Tarık Ziya Ekinci: Kürt sorunu Türkiye’de demokratikleşmenin öznesidir

img

İSTANBUL - Türkiye’nin güncel krizlerini Kürt sorununa Abdullah Öcalan’ın 2013’te yaptığı açıklama çerçevesinde bir çözüm getirilmemiş olmasına bağlayan siyasetçi Tarık Ziya Ekinci, "Kürt sorunu çözülmeden Türkiye’de ne demokrasi olur ne hukuk devleti kurulur ne de barış tesis edilebilir” dedi. 

PKK Lideri Abdullah Öcalan, 8 yıl aradan sonra geçen ay avukatları ile görüştü. 2 Mayıs’ta yapılan görüşmeden sonra Asrın Hukuk Bürosu avukatları, Öcalan ve İmralı’daki diğer 3 tutuklunun göndermiş olduğu mektubu kamuoyuyla paylaştı. Mesajında Öcalan, “toplumsal uzlaşı, demokratik siyaset, demokratik müzakere ve onurlu barış” konularına dikkat çekti. Bu görüşmenin ardından 22 Mayıs’ta da avukatlarıyla görüşme yapan Öcalan yine aynı noktalara işaret etti.
 
Öcalan’ın kamuoyu ile paylaştığı 7 maddelik deklarasyonuna ilişkin sorularımızı yanıtlayan Kürt siyasetçi-yazar Tarık Ziya Ekinci, avukatların 8 yıl boyunca müvekkilleri Öcalan ile görüştürülmemesinin hukuka aykırı olduğunu söyledi. Öcalan’ın Kürt sorununun derinlemesine bir görüşme ve içtenlikli bir müzakere ile çözülebileceğini işaret ettiğini belirten Ekinci, Türkiye’nin bugün darboğazda olmasının önemli nedenlerinden birisinin 2013’te Öcalan’ın yaptığı o açıklama çerçevesinde Kürt sorununa bir çözüm getirememiş olmasına bağladı. Öcalan’ın 2013’te demokrasiyi temenni ettiğini belirten Ekinci, Öcalan’ın mesajında Türkiye’nin barışa kavuşması, huzura kavuşması, her türlü şiddetin ortadan kalktığı demokratik bir düzen haline gelebilmesi için neler yapılması gerektiği konusunda görüşünü açıkladığına işaret etti.
 
PKK Lideri Abdullah Öcalan 8 yıl aradan sonra 2 Mayıs 2019’da avukatlarıyla görüşebildi. 8 yıl boyunca Öcalan’ın avukatlarıyla görüştürülmemesini nasıl değerlendiriyorsunuz?
 
Abdullah Öcalan’ın 8 yıl boyunca hem avukatlarıyla hem de yakınlarıyla görüştürülmemiş olmasını son derece olumsuz buluyorum.

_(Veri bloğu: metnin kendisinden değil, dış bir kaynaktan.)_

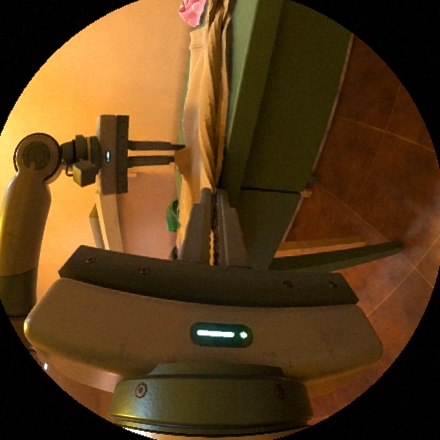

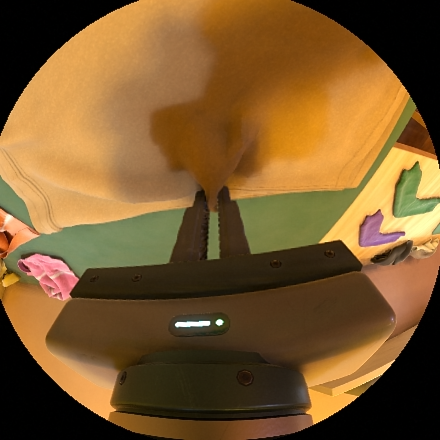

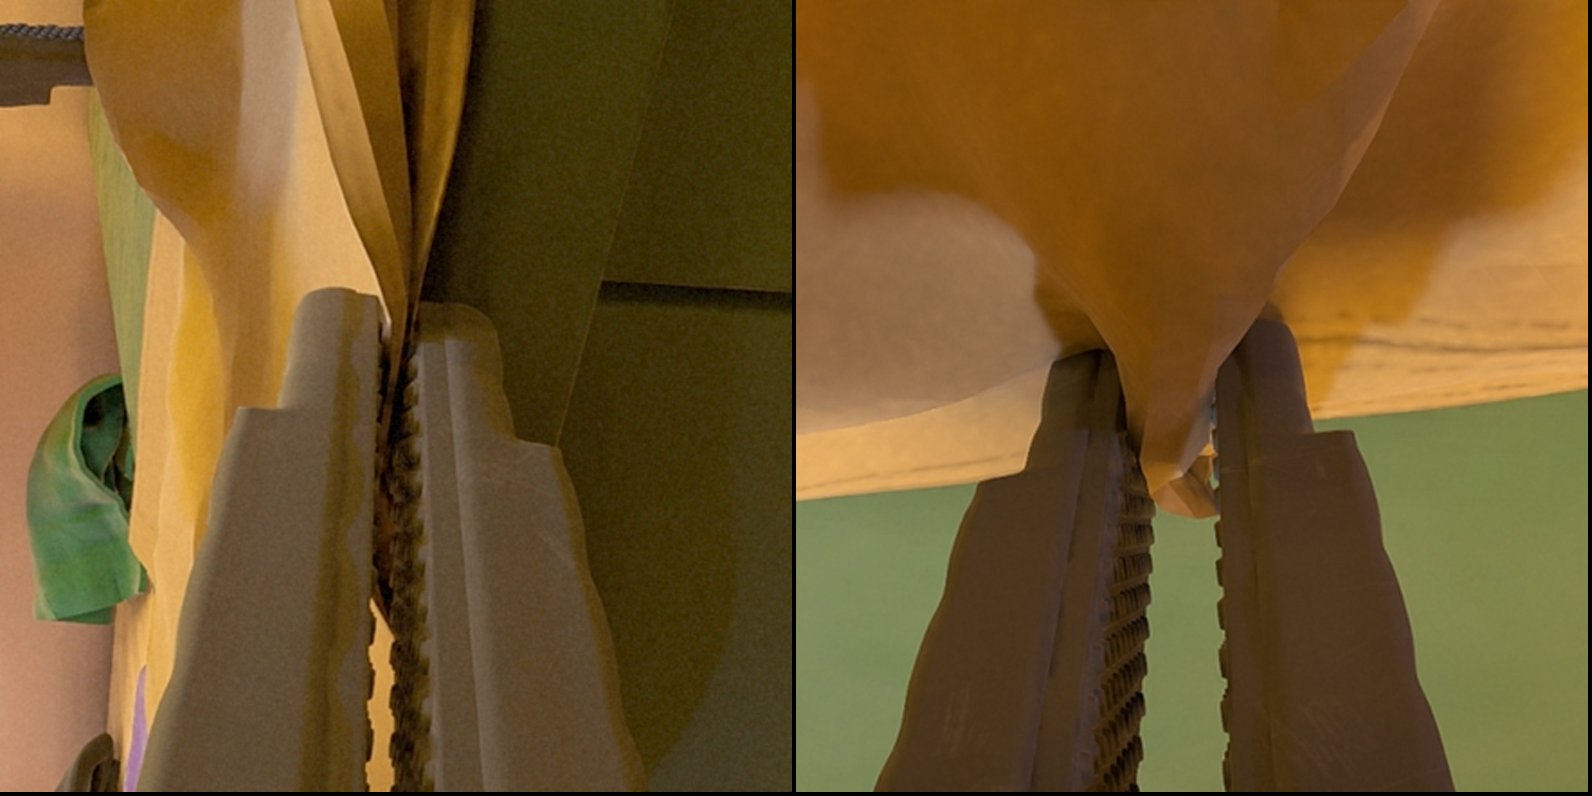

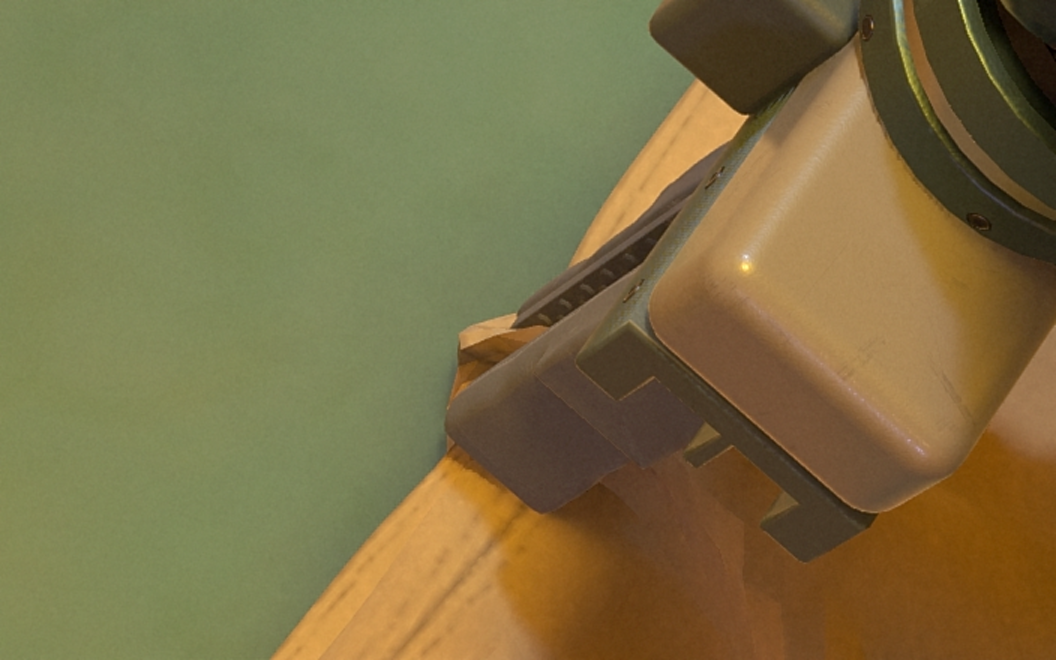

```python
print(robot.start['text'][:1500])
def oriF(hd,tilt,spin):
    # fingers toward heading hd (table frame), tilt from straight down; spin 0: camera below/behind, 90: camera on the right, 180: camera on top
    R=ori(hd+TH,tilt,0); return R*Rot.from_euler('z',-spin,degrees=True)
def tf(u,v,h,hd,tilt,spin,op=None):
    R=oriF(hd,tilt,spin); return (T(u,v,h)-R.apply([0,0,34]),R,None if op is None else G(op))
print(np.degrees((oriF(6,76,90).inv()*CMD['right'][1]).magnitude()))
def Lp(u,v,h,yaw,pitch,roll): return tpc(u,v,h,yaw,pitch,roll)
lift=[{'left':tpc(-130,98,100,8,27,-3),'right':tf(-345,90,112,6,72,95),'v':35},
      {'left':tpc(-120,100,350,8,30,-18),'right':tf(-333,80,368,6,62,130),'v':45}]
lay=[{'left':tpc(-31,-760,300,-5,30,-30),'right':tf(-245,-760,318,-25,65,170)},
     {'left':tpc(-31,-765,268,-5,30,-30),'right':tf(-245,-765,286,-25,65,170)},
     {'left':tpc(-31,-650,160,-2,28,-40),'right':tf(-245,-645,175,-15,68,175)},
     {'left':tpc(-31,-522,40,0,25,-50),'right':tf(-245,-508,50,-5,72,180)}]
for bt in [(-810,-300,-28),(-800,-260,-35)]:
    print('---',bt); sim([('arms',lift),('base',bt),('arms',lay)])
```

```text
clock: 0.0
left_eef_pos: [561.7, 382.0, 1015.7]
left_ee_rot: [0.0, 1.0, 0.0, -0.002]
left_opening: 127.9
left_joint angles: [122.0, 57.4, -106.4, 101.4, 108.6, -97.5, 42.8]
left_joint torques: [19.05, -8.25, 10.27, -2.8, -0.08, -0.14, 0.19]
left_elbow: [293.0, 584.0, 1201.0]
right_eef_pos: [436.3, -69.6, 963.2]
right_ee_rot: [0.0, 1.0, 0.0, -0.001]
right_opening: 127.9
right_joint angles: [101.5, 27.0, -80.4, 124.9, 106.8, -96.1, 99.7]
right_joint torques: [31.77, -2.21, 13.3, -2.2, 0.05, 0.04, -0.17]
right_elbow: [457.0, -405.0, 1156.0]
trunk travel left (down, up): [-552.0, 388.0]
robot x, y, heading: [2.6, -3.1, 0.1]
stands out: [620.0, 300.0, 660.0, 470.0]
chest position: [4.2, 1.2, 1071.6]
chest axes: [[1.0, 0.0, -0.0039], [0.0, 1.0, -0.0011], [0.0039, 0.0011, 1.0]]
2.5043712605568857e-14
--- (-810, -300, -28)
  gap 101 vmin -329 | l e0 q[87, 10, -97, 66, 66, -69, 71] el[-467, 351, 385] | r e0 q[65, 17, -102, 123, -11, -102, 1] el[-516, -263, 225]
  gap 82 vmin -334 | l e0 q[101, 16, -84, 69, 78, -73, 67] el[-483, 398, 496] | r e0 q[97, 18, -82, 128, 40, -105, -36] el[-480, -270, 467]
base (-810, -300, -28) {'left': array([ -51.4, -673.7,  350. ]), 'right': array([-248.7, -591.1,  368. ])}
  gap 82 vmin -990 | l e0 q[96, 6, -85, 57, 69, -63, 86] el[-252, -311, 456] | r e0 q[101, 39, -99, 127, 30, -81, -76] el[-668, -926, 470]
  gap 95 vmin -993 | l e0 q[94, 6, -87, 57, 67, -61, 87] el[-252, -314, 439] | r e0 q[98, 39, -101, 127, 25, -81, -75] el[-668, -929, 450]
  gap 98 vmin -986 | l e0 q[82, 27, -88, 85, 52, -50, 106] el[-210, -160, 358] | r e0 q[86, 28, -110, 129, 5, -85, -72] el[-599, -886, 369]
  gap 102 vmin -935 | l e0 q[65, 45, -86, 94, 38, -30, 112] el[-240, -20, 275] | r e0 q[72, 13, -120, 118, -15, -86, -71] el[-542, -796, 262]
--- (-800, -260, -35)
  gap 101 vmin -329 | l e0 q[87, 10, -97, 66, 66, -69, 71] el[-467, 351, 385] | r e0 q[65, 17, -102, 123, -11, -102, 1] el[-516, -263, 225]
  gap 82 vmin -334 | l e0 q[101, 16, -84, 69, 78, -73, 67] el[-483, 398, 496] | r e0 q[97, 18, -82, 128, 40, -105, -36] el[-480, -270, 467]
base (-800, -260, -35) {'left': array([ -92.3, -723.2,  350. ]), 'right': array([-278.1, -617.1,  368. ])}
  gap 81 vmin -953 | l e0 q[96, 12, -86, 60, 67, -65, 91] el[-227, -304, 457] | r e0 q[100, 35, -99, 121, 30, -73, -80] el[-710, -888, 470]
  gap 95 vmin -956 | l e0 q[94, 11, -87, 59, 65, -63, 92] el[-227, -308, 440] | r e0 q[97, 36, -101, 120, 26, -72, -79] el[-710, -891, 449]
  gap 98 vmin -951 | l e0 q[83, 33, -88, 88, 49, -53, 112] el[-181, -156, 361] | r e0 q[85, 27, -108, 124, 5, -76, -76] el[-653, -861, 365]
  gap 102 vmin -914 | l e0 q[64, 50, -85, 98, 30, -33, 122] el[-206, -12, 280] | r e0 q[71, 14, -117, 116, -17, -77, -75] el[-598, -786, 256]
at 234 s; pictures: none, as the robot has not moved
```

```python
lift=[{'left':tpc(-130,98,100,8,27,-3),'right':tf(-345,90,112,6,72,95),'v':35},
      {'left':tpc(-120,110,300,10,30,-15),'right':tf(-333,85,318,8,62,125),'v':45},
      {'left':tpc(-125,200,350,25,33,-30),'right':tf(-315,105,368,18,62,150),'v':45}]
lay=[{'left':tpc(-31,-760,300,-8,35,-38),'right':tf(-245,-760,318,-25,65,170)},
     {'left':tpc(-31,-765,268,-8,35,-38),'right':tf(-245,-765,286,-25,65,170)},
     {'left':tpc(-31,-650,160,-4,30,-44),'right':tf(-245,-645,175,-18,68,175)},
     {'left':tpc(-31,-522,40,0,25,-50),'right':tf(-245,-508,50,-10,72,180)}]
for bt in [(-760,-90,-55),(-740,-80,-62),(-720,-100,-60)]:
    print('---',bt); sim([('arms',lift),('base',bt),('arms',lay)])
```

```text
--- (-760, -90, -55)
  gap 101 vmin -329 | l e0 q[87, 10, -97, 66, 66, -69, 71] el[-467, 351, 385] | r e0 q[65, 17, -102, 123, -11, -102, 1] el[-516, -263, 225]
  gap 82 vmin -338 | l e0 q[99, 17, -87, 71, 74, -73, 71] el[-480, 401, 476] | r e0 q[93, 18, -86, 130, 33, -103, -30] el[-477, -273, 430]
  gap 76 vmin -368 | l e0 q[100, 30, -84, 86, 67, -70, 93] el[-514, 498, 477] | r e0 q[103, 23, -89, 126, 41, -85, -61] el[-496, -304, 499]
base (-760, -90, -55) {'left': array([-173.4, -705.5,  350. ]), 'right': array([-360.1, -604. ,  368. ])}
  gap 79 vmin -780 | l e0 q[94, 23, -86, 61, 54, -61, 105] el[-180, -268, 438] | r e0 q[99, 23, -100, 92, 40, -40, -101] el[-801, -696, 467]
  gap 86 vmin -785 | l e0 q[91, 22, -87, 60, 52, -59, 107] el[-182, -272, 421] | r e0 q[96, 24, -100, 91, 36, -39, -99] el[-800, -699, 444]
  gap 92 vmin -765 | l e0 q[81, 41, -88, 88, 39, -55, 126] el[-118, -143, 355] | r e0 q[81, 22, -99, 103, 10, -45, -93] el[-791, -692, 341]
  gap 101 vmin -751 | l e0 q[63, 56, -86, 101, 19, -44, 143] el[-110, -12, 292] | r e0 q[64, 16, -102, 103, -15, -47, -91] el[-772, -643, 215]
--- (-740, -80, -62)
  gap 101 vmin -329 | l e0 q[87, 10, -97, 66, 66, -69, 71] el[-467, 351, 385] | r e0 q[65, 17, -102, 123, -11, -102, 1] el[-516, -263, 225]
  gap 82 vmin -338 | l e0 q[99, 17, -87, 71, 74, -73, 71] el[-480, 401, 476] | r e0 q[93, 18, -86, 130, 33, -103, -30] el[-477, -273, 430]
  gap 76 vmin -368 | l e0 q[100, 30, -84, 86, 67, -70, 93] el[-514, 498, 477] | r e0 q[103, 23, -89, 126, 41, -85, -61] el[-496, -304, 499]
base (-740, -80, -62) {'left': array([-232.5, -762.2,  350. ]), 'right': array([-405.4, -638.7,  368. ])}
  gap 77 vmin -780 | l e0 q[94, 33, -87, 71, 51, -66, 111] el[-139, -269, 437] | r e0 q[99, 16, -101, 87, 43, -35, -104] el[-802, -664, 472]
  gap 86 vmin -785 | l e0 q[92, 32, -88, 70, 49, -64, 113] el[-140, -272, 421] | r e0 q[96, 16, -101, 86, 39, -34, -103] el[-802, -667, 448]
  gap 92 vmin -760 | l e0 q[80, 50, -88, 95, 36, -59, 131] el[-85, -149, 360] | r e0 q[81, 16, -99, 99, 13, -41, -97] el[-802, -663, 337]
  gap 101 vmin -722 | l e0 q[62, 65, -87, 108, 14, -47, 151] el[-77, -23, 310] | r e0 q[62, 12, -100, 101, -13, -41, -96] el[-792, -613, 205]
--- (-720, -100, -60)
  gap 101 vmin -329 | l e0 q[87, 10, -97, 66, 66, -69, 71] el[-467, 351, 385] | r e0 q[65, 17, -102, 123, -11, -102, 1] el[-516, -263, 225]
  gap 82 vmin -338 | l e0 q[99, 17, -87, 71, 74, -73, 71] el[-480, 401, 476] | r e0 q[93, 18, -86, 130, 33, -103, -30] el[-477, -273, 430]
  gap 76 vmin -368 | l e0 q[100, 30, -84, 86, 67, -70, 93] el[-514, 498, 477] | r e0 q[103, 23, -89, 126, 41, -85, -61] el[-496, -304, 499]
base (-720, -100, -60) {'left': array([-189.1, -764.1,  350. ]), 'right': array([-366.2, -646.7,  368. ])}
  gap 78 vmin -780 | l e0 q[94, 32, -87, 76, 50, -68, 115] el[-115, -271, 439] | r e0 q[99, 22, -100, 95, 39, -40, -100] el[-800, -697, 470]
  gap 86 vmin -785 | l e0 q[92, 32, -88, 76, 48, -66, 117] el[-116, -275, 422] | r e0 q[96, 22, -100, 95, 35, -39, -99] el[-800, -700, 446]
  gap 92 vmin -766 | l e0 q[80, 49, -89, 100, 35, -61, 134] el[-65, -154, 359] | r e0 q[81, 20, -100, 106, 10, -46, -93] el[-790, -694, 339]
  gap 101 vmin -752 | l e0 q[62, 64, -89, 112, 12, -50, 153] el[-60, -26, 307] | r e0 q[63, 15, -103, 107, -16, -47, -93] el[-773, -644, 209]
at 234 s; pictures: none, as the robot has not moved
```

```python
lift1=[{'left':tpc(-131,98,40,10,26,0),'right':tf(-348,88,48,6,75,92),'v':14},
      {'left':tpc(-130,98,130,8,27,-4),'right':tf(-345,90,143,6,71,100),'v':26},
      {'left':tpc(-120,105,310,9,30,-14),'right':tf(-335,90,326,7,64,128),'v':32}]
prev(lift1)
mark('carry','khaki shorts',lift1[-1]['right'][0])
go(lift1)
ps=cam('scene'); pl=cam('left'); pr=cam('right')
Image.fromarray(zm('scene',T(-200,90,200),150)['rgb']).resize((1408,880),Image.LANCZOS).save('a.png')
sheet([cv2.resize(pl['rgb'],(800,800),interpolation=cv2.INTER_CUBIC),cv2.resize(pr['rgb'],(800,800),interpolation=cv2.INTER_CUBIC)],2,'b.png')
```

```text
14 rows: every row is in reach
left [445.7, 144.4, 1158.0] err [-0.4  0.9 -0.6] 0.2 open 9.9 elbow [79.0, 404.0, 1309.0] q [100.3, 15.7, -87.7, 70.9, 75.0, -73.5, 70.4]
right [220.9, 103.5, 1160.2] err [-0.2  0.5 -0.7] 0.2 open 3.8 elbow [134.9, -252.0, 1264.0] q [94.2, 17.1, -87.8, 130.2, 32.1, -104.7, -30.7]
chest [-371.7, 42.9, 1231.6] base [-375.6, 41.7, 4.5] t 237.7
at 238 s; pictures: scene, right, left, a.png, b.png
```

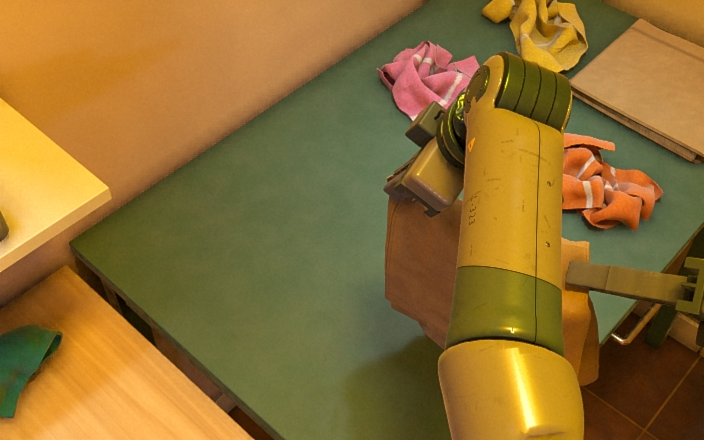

Bu hukuka, anayasaya, evrensel hukuk prensiplerine aykırı bir davranıştır. Bir insan tutuklu da olsa, mahkûm da olsa onun temel hakları vardır. Bu haklardan birisi de yakınlarıyla düzenli şekilde görüşebilmek ve avukatlarıyla görüşüp günün koşulları hakkında kendisiyle ilgili konuları onlara iletebilmesidir. Öcalan’ın 8 yıl boyunca bundan mahrum tutulması son derece yanlış bir davranıştır. Bu davranışı tasvip etmediğimi söylemek istiyorum.
 
Peki, Öcalan avukatları aracılığıyla ifade ettiği mesajları genel olarak göz önünde bulundurduğumuzda nasıl bir okuma yapmak gerekir?
 
Öcalan 2013’te yaptığı konuşmayı bugün yeniden gündeme getiriyor. Türkiye’de Kürt sorununun çözümü demokratik yoldan ve her türlü şiddet dışlanarak çözülebilinir. Buna bağlı olarak Kürt halkının istekleri ve temennileri göz önünde bulunduracak şekilde bir anlaşmanın yapılması artık zaruridir. Öcalan buna vurgu yapıyor. Kürt sorununun derinlemesine bir görüşmeyle ve içtenlikli bir müzakere ile mutlaka çözülebileceğini ifade ediyor.
 
Avukatlar Abdullah Öcalan’la 2 Mayıs’ta yaptığı görüşmeden sonra Öcalan ve yanında bulunan diğer tutukluların imzasıyla bir deklarasyon yayınladı.  Bu 7 maddelik deklarasyonun maddelerinde birisi içinden geçtiğimiz süreçte “derin bir toplumsal uzlaşmaya” ihtiyaç olduğu maddesiydi. Öcalan’ın söz ettiği “derin toplumsal uzlaşı” nedir?
 
Öcalan, “toplumsal uzlaşı” derken, 2013’te söylediklerini tekrar vurguluyor. Uzlaşmanın derin olmasının anlamı ise izlenecek olan politikanın kalıcı olmasıdır. Öcalan, bundan sonra izlenecek politikanın artık devletin temel politikası haline gelmesini arzu ediyor. Kürt sorunu Türkiye’de demokratikleşmenin öznesidir. 
 
Öcalan, “toplumsal uzlaşı” derken, 2013’te söylediklerini tekrar vurguluyor. Uzlaşmanın derin olmasının anlamı ise izlenecek olan politikanın kalıcı olmasıdır. Öcalan, bundan sonra izlenecek politikanın artık devletin temel politikası haline gelmesi, bir daha güvenlikçi politikalara dönülmemesi, Türkiye’de Türk halkının, Kürk halkının, toplumun ve devletin benimseyeceği derin bir politikanın olmasını arzu ediyor. Yine gündelik, saatlik bir politikanın geçerli olamayacağı anlamına gelen bir açıklama yapıyor. Bir politika uyguluyorsun. Bugün böyle diyorsun ama yarın değiştiriyorsun. Yok, böyle bir şey… Çözüm için köklü, hatta anayasaya geçecek olan, derinlemesine bir politikanın kesin olarak benimsenmesi şart.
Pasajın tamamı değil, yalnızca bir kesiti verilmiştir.